Definition 8. A subgroup $P$ of $G$ is parabolic if one of the following equivalent conditions holds:
- $G / P$ is complete.
- $G / P$ is projective. [quasiprojective is automatic]
- $P$ contains a Borel (maximal solvable) subgroup.
The interesting direction is the Borel fixed point theorem: Suppose that $G / P$ is complete. Then any Borel $B$ acts on the left (the quotient is on the right), and this therefore has a fixed point, which corresponds to a conjugate of $B$ contained in $P$.
Proposition 9. If $G$ is defined over $\mathbb{Q}$, then there is a maximal reductive subgroup $L$, such that $$ G = L \cdot R_u(G) = R_u(G) L = L \ltimes R_u(G). $$
This is called the Levi decomposition, and $L$ is the Levi subgroup.
For $\mathbb{Q}$, all maximal $\mathbb{Q}$-split tori are conjugate by a point of $G(\mathbb{Q})$ (true for any field). This gives rise to the rank of a group over $\mathbb{Q}$, which is the rank of a maximal $\mathbb{Q}$-split torus.
Definition 10. We say that $G$ is anisotropic over $\mathbb{Q}$ if $r_{\mathbb{Q}}(G) = 0$.
For the rest of the talk, assume that $G$ is a connected reductive linear algebraic group such that its center is anisotropic over $\mathbb{Q}$. This is true if $G$ is semisimple, because then there are no normal solvable groups (thus, no tori in the center).
Let $S$ be a maximal $\mathbb{Q}$-split torus on $G$. Then the adjoint action of $S$ on the Lie algebra $\mathfrak{g}$ gives a decomposition $$ \mathfrak{g} = \mathfrak{g}_ 0 \oplus \sum_{\alpha \in \Phi(G, S)} g_{\alpha}, $$ where $$ g_{\alpha} = {X \in \mathfrak{g}: \mathrm{Ad}(s) X = \alpha(s) X \text{ for all } s \in S }. $$ Fixing an ordering on $\Phi(G, S)$, we have the set $\Phi^+(G, S)$ of positive roots. Define $\mathfrak{n}$ to be the Lie algebra spanned by the positive root spaces, and let $N$ be the corresponding subgroup. This Lie algebra is nilpotent because only finitely many $g_{\alpha}$ are nonzero. Thus, and since there is a well-defined exponential map (?), $N$ is unipotent.
Let $Z(S)$ denote the centralizer of $S$. Then $N Z(S)$ is a group because $Z(S)$ normalizes $N$, and in fact this is a minimal parabolic subgroup. In fact, any minimal parabolic subgroup arises in this fashion relative to some choice of positive roots.
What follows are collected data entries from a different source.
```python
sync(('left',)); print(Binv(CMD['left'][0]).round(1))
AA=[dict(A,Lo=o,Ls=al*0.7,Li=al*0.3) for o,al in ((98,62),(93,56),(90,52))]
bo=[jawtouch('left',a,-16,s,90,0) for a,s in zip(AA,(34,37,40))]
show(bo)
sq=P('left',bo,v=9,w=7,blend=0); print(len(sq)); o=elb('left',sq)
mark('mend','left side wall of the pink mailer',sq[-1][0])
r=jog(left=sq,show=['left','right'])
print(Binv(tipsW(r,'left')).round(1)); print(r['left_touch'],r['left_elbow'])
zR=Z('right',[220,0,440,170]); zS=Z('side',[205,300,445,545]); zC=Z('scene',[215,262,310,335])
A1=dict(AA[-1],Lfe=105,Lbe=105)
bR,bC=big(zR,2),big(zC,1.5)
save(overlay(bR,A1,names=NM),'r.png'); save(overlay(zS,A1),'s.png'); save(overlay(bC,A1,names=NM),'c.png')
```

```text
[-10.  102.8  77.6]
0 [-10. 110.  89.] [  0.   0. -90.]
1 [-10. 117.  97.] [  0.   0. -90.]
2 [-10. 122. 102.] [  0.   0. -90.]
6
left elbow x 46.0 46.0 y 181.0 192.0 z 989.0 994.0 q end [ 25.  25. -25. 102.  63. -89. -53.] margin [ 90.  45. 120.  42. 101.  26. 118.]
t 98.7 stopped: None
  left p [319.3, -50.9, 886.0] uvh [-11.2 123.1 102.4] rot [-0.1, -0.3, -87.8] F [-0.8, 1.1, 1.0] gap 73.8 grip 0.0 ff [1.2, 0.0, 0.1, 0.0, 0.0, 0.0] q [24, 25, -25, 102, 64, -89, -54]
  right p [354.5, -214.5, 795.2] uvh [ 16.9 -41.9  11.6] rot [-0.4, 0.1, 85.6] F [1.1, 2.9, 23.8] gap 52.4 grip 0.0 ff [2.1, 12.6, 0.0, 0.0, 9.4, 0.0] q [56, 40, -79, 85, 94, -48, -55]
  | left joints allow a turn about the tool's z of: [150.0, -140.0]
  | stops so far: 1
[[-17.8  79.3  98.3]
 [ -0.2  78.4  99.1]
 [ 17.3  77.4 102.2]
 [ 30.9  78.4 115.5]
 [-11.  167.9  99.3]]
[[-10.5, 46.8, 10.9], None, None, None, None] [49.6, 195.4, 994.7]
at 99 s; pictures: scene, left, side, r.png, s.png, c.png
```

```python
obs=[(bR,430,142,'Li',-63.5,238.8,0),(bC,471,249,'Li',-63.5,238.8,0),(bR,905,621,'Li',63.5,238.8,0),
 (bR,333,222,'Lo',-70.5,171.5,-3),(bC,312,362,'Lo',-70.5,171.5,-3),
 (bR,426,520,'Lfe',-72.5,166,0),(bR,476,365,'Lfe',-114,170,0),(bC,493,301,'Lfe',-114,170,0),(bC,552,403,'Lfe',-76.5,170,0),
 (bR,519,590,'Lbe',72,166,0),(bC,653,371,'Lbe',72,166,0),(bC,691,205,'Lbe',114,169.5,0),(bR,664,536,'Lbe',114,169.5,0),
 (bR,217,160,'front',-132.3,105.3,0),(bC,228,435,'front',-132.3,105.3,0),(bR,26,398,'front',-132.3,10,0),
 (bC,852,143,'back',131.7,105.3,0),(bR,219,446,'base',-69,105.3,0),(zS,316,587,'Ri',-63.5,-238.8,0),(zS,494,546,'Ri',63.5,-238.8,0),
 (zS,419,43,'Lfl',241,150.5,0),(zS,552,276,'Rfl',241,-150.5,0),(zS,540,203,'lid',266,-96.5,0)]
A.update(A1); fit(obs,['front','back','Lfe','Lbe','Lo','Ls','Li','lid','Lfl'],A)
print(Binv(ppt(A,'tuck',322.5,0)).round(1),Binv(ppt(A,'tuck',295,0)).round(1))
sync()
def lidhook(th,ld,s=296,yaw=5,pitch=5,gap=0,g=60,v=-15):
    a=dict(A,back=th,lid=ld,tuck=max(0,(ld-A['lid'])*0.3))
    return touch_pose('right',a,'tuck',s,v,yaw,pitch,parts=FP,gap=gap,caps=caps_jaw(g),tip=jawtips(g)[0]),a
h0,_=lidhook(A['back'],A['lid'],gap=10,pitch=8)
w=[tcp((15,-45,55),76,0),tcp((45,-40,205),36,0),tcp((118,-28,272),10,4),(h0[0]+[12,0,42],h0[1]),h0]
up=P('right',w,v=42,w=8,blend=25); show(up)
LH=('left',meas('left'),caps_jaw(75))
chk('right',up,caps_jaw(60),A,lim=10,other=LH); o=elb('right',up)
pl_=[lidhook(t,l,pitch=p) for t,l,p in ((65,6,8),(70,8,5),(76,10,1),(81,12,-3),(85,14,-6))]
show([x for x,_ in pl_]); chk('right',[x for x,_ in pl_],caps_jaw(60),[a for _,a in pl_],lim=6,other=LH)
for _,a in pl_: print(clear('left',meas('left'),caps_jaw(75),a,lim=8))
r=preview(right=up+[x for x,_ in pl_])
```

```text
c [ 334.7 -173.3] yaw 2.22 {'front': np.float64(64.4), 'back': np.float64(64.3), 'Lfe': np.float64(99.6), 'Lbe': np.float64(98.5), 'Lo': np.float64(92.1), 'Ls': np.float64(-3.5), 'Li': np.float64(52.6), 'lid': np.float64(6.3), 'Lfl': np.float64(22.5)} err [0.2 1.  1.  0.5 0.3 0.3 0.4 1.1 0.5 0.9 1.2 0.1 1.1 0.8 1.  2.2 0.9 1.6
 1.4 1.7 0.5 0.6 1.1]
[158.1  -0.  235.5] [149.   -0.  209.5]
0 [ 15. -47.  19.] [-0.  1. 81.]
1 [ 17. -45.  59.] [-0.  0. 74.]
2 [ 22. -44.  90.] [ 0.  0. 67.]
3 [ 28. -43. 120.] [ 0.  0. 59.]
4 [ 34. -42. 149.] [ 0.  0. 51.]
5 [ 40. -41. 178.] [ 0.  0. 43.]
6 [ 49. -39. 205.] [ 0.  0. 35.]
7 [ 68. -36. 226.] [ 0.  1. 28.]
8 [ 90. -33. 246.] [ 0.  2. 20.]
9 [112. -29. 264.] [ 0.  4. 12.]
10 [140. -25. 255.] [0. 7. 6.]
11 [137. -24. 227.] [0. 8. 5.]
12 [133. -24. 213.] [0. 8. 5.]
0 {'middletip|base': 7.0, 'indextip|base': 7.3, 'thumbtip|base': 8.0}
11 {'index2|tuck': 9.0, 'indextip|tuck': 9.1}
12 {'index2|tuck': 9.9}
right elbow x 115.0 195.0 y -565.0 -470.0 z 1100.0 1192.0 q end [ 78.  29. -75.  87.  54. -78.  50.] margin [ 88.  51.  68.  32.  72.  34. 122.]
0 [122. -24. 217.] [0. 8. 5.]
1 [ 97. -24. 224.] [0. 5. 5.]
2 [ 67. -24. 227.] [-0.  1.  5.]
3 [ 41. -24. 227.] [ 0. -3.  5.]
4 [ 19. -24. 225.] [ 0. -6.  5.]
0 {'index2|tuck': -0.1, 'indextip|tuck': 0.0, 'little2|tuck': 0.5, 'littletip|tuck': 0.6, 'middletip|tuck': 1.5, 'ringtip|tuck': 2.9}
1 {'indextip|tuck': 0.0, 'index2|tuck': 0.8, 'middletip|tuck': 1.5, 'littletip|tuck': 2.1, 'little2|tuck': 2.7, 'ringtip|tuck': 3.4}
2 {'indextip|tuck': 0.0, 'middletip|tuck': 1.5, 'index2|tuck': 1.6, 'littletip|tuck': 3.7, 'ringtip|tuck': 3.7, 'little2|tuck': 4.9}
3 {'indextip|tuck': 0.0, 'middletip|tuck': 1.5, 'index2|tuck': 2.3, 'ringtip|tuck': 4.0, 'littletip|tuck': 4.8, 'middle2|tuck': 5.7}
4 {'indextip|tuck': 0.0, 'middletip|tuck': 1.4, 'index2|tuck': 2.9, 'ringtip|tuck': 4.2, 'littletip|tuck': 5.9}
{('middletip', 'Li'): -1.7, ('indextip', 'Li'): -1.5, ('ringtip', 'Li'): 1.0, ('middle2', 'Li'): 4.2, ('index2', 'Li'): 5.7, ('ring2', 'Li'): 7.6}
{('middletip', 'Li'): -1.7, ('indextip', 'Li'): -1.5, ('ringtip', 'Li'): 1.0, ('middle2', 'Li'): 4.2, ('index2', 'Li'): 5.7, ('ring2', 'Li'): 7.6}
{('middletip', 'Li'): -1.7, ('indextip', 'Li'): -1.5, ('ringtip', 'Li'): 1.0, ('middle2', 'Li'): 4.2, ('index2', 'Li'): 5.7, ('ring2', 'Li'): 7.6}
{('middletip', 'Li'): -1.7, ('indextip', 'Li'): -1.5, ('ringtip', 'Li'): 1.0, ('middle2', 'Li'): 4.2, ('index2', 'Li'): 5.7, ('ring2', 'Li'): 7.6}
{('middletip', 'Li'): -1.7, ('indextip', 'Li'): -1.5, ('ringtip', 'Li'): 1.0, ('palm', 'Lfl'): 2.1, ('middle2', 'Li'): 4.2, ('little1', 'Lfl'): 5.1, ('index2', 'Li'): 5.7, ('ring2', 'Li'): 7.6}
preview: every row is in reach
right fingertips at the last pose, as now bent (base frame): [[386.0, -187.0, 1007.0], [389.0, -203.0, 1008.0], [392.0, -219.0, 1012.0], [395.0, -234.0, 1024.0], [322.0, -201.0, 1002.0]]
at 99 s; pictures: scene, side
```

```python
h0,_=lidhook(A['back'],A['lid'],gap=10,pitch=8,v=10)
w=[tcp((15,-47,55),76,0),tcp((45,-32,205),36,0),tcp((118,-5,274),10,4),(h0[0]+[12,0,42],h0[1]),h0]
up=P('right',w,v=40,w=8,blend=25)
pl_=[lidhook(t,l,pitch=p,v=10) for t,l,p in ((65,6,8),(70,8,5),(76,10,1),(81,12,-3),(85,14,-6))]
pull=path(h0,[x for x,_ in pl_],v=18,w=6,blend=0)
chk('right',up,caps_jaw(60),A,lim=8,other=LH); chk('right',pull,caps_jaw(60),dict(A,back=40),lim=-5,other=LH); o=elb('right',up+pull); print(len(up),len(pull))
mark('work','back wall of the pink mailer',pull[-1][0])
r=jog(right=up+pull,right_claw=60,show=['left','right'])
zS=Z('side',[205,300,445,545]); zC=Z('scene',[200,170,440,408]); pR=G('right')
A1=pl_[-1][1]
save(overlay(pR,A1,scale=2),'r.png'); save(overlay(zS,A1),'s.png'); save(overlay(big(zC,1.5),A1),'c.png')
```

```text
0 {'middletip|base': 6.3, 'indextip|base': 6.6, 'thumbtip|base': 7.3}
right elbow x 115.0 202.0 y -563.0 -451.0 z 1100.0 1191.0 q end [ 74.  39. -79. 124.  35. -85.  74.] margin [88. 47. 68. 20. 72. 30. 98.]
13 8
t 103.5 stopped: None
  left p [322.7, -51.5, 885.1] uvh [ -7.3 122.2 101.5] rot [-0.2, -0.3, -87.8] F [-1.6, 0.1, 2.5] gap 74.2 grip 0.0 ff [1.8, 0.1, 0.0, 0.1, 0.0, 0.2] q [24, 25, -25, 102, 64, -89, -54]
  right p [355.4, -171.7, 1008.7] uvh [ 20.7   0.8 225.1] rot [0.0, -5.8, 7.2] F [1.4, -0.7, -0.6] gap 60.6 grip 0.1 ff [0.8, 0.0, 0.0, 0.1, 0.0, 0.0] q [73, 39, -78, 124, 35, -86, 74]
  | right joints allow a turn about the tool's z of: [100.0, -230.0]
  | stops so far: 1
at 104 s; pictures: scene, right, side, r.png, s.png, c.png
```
Let $\Delta$ denote the set of simple roots. For $I \subset \Delta$, let $S_I$ be the identity component $$ \lbrace g \in S, \alpha(g) = 1 \text{ for all } \alpha \in I \rbrace. $$ We have $P_I = N Z(S_I)$, for $S_I$ as above. Note that $S_{\emptyset} = S$. All contain $S$, since $Z(S_I) \supset Z(S)$.